Cos'è la spumantizzazione?[PARTE 1]

 

 

La spumantizzazione può avvenire naturalmente in bottiglia o in un recipiente ma non solo. Può essere introdotta anche artificialmente. Ovviamente, nel primo caso, si fa riferimento a uno spumante naturale mentre, nel secondo caso, si parla di spumante artificiale. Ma andiamo per gradi.

 

Tutti gli spumanti naturali sono prodotti seguendo ben due metodi. Il metodo classico, noto anche come Champenois, si basa sulla rifermentazione in bottiglia, accompagnata all’uso di vitigni neutri come Pinot bianco, grigio, nero e Chardonnay. Il secondo metodo prende il nome di Martinotti, ma anche Charmat: si basa soprattutto sulla rifermentazione in gradi recipienti e l’uso di vitigni aromatici come Malvasia nera, Brachetto, Vernaccia, Moscato giallo e Moscato bianco.

 

Per quanto riguarda i vitigni, per avere degli ottimi spumanti, si possono utilizzare Riesling, Trebbiano, Malvasia, Albana, Garganega, Verdicchio e Greco (per i bianchi). Per i rossi, invece, sono ottimi Lambrusco, Cesanese e Freisa.

Le fasi del processo di spumantizzazione sono tante. In primis c’è la Cuvée/assemblage, ossia una vendemmia anticipata capace di garantire un corredo acido ideale per tutti i trattamenti che dovrà attraversare il prodotto.
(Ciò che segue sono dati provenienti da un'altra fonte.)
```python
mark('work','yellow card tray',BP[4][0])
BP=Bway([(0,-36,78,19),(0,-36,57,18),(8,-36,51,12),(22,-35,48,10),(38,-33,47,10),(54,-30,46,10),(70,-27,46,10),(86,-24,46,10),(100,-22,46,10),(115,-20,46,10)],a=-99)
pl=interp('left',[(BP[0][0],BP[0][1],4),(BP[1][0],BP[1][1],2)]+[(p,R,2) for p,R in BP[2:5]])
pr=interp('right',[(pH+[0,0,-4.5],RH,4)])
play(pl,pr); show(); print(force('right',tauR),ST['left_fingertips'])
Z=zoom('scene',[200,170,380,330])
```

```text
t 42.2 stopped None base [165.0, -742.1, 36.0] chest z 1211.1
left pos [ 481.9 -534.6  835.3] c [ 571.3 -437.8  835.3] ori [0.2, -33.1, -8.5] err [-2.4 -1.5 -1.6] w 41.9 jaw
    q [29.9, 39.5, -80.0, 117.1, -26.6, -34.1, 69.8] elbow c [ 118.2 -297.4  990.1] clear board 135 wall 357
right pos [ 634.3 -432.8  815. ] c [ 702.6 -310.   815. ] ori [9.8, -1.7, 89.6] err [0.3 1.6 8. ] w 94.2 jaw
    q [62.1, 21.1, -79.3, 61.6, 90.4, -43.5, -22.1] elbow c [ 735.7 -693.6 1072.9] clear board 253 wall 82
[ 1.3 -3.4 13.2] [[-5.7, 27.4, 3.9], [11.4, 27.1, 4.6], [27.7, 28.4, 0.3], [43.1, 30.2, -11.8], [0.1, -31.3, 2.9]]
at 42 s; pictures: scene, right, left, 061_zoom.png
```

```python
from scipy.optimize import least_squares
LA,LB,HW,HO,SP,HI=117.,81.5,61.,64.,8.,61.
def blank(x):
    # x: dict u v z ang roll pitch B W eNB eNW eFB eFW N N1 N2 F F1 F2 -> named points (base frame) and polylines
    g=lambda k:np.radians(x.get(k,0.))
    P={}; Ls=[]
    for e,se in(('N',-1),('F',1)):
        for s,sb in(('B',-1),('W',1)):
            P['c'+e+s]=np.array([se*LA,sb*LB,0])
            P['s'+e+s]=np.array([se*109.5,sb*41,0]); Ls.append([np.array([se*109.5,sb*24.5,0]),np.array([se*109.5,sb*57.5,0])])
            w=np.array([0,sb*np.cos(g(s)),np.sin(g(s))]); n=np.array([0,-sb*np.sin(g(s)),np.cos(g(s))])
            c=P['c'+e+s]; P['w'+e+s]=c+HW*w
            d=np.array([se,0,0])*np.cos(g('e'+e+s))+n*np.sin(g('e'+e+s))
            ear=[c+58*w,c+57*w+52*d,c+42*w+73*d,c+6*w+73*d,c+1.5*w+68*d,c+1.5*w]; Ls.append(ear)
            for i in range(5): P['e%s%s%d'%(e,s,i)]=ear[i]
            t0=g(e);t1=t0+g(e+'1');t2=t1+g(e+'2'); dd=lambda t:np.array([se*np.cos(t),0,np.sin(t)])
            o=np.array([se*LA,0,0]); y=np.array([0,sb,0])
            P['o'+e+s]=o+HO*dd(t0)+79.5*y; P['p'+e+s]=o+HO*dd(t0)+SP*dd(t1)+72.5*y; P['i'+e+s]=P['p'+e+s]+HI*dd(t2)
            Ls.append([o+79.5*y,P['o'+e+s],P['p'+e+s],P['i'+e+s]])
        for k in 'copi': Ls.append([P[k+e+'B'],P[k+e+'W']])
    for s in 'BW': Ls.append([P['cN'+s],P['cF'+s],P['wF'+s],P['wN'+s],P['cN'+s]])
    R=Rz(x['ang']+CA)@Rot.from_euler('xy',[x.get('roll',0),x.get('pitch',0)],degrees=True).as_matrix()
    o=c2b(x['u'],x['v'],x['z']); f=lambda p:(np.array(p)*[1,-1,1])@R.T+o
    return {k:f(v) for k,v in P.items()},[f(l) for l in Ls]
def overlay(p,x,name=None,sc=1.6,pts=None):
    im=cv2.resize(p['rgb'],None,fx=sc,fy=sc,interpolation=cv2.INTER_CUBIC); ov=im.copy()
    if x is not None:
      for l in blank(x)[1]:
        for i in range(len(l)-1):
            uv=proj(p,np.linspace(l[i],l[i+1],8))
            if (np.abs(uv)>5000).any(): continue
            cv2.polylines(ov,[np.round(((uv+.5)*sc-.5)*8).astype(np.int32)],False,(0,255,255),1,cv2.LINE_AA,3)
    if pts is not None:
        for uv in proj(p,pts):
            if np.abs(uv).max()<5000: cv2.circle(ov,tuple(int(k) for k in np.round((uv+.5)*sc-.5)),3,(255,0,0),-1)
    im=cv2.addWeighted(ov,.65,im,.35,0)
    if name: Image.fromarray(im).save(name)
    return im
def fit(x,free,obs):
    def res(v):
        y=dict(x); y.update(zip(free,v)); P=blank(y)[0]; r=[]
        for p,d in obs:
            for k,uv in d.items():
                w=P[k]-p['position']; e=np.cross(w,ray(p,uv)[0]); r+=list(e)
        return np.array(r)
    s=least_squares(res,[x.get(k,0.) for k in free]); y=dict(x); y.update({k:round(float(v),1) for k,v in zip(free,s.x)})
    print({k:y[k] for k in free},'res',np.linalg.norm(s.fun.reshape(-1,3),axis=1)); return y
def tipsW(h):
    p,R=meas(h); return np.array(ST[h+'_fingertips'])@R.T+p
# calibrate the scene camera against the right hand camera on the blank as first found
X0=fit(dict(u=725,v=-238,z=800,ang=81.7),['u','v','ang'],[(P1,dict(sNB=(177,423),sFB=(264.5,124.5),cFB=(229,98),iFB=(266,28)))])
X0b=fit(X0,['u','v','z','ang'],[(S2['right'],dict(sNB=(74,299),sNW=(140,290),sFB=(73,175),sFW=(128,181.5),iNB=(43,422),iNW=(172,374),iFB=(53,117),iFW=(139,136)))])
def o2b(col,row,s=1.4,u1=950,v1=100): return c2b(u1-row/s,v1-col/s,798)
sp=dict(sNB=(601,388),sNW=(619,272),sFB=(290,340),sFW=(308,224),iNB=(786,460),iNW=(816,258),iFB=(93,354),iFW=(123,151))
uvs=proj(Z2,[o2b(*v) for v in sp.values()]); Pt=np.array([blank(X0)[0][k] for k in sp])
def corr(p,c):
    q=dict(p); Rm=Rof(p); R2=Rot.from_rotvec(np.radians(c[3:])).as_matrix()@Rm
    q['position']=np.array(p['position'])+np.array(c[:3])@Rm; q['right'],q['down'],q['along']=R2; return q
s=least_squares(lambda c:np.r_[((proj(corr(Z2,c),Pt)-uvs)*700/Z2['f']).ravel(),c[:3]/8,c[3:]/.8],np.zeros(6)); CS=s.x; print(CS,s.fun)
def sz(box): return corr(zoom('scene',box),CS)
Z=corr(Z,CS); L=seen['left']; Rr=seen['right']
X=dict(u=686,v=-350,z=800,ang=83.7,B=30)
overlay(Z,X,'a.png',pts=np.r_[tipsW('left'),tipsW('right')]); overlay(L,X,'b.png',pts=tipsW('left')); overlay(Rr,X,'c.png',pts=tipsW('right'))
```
Successivamente c’è la fase liqueur de tirage, necessaria per poter attivare la rifermentazione. Questo passaggio consiste nel versare il liquore di tiraggio nel vino. Si tratta di un liquido composto da zucchero di canna, caseina, argilla, sali minerali, ecc.

 

In seguito, si passa alla fase dell’imbottigliamento in cui il vino viene messo nelle bottiglie che saranno destinati ad essere i contenitori definitivi per una futura commercializzazione. L’imbottigliamento deve necessariamente avvenire in tenuta stagna e con  dei tappi metallici che abbiano al loro interno un piccolo cilindro di plastica.

 

Subito dopo c’è la presa di spuma che è una fase in cui il vino viene lasciato rifermentare per ben 4 mesi. La bottiglia deve stare in posizione orizzontale, in modo che l’azione dei lieviti liberino un bel po’ di calore.